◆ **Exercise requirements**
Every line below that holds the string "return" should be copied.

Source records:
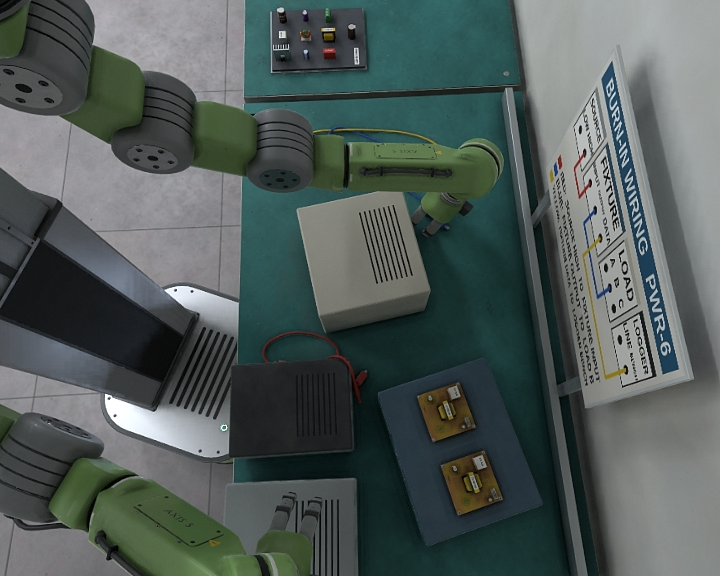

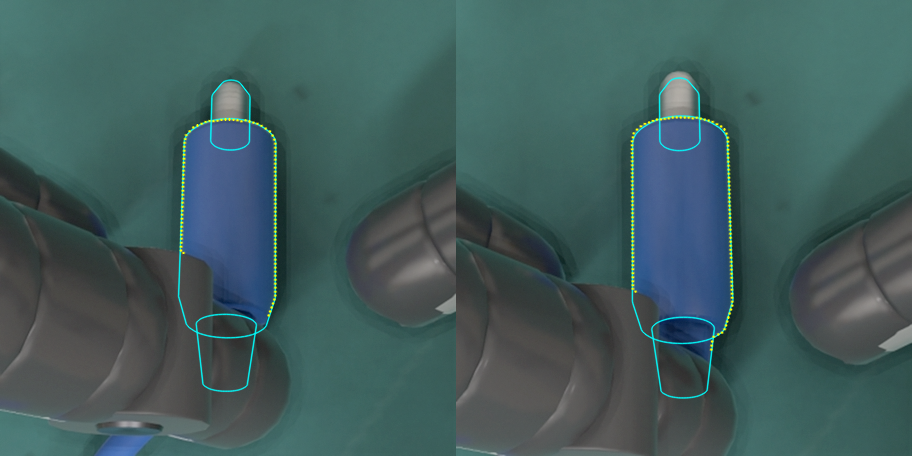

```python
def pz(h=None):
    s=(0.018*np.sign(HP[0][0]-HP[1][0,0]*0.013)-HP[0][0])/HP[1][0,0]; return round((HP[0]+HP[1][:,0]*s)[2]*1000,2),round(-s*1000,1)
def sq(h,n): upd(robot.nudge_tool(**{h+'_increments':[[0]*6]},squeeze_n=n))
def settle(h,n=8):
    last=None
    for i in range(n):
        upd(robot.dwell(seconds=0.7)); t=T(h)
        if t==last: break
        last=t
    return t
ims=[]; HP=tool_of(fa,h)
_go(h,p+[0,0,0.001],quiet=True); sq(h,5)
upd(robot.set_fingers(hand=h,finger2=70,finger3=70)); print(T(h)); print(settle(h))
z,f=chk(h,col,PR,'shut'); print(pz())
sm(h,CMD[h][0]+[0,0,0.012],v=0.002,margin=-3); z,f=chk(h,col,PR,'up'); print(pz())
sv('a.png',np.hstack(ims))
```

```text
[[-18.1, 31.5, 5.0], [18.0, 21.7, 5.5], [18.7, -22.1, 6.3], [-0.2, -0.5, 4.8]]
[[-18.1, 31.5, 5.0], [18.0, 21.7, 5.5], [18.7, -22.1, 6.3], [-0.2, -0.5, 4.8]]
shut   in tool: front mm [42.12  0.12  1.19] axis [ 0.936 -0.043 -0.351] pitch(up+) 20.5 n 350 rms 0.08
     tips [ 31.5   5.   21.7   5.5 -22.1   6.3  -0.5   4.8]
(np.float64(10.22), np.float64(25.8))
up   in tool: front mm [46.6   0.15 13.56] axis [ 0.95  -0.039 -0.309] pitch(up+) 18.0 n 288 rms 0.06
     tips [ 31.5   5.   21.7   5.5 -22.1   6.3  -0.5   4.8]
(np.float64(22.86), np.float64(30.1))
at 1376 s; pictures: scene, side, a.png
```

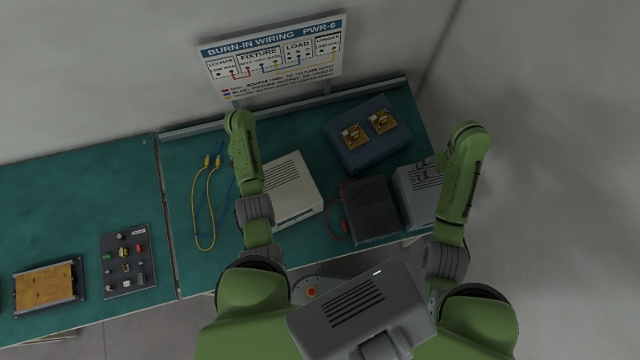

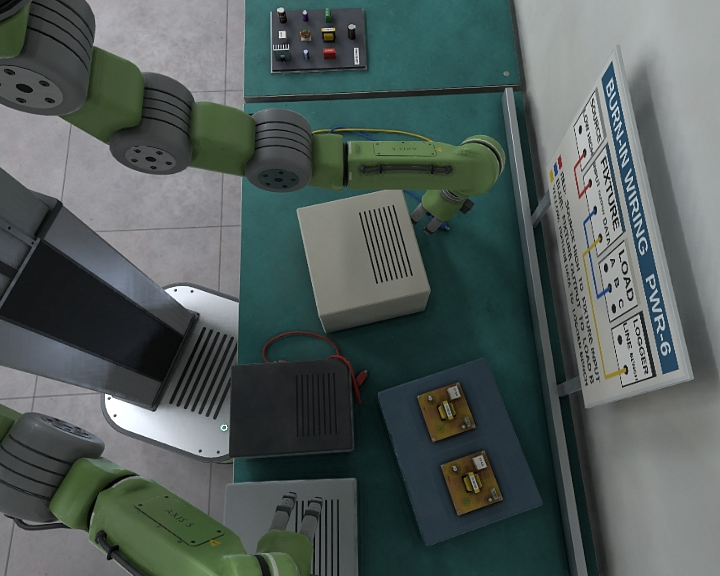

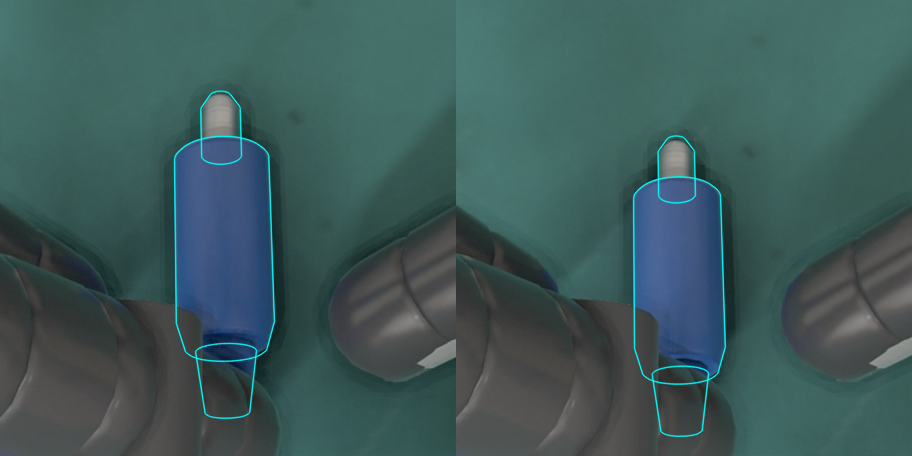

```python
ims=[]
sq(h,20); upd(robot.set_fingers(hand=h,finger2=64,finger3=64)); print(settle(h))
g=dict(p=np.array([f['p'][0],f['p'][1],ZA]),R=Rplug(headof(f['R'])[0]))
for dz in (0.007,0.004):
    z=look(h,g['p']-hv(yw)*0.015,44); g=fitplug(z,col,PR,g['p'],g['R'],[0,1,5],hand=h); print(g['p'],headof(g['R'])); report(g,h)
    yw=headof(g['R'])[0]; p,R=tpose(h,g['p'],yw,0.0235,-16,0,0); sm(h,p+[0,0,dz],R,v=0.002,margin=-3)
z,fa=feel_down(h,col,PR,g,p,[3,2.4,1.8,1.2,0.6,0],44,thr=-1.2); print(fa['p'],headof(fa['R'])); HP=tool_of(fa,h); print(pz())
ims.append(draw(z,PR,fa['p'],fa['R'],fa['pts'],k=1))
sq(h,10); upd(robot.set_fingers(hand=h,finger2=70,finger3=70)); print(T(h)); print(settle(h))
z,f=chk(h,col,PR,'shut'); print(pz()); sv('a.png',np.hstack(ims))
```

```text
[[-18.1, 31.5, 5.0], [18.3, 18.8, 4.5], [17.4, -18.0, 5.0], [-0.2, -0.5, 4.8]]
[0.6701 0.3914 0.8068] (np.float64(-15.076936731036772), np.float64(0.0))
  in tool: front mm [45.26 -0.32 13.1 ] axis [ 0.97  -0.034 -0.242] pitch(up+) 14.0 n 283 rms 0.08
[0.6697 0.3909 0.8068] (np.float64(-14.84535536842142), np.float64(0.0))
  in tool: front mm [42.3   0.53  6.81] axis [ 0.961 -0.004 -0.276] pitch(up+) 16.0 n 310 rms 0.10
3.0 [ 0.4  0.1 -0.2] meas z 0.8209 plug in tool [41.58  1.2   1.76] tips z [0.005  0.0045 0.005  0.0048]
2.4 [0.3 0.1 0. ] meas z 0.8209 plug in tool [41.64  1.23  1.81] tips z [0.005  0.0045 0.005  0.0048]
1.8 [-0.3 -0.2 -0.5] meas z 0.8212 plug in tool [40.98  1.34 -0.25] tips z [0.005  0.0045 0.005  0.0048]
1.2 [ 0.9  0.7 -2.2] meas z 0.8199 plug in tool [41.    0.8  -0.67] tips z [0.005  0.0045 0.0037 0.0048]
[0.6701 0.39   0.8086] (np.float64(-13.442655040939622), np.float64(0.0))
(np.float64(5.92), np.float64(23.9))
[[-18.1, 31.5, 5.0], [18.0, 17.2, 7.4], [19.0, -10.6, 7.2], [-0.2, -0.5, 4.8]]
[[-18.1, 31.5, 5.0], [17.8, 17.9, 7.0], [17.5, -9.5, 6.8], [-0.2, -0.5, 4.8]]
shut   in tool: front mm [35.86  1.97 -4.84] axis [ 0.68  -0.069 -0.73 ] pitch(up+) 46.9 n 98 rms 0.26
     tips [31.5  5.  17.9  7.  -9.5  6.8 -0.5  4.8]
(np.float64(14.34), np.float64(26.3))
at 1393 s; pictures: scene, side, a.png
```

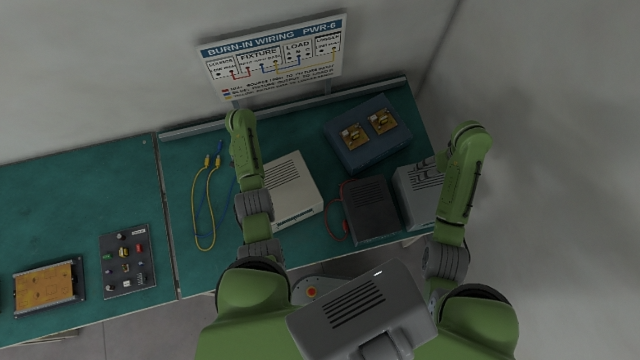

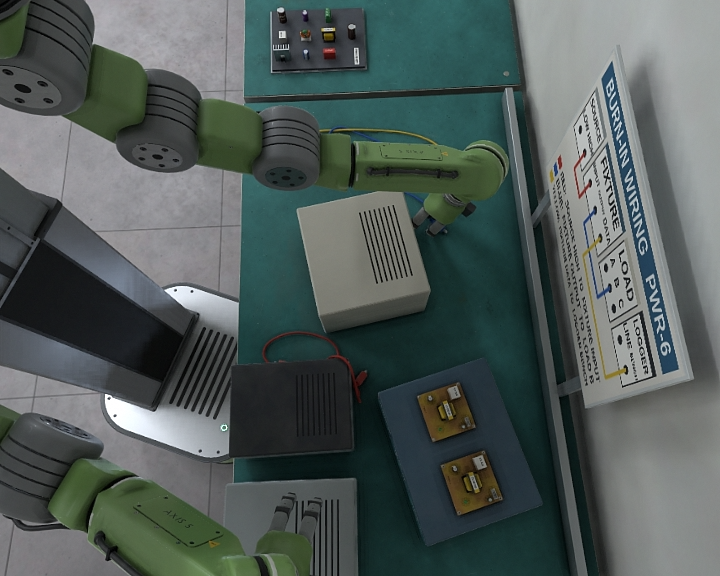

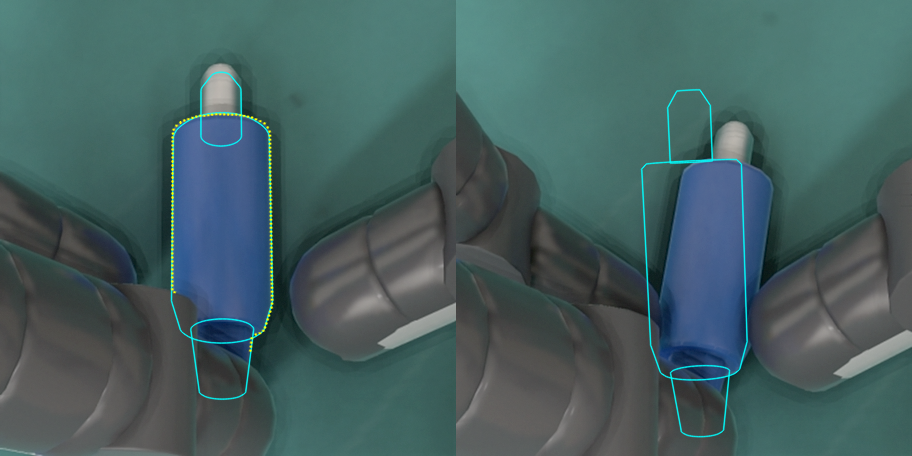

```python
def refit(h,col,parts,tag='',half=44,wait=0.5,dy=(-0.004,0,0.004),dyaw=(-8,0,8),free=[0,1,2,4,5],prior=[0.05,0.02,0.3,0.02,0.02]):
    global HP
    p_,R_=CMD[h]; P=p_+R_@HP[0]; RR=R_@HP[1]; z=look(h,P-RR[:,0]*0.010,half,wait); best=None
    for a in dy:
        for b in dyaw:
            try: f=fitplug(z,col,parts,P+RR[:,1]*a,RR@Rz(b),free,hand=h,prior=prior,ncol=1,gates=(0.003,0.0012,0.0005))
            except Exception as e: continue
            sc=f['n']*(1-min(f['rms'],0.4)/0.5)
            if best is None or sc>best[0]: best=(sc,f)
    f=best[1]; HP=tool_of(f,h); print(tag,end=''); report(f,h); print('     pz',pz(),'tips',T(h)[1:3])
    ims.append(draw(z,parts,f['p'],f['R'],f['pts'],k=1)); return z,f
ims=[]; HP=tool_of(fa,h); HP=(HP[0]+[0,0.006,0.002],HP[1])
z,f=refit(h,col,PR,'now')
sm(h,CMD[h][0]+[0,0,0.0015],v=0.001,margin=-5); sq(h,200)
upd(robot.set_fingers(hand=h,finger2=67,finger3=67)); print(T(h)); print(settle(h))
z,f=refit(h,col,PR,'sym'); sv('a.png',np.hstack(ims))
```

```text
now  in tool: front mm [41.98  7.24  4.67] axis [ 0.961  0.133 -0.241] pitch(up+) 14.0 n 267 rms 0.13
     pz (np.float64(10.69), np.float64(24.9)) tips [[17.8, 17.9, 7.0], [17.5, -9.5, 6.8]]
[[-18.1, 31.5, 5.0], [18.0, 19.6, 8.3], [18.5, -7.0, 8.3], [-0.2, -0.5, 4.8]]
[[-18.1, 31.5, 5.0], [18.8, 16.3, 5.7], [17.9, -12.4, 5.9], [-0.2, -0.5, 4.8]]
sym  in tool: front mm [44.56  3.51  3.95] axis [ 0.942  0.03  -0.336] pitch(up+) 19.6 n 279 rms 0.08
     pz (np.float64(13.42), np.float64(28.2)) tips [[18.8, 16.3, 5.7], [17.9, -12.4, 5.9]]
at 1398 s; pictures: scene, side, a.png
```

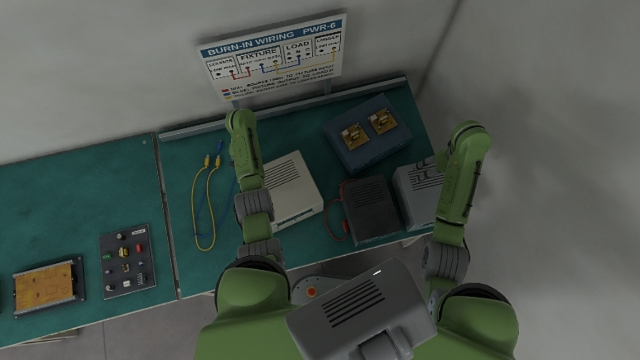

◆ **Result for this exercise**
    s=(0.018*np.sign(HP[0][0]-HP[1][0,0]*0.013)-HP[0][0])/HP[1][0,0]; return round((HP[0]+HP[1][:,0]*s)[2]*1000,2),round(-s*1000,1)
    return t
    ims.append(draw(z,parts,f['p'],f['R'],f['pts'],k=1)); return z,f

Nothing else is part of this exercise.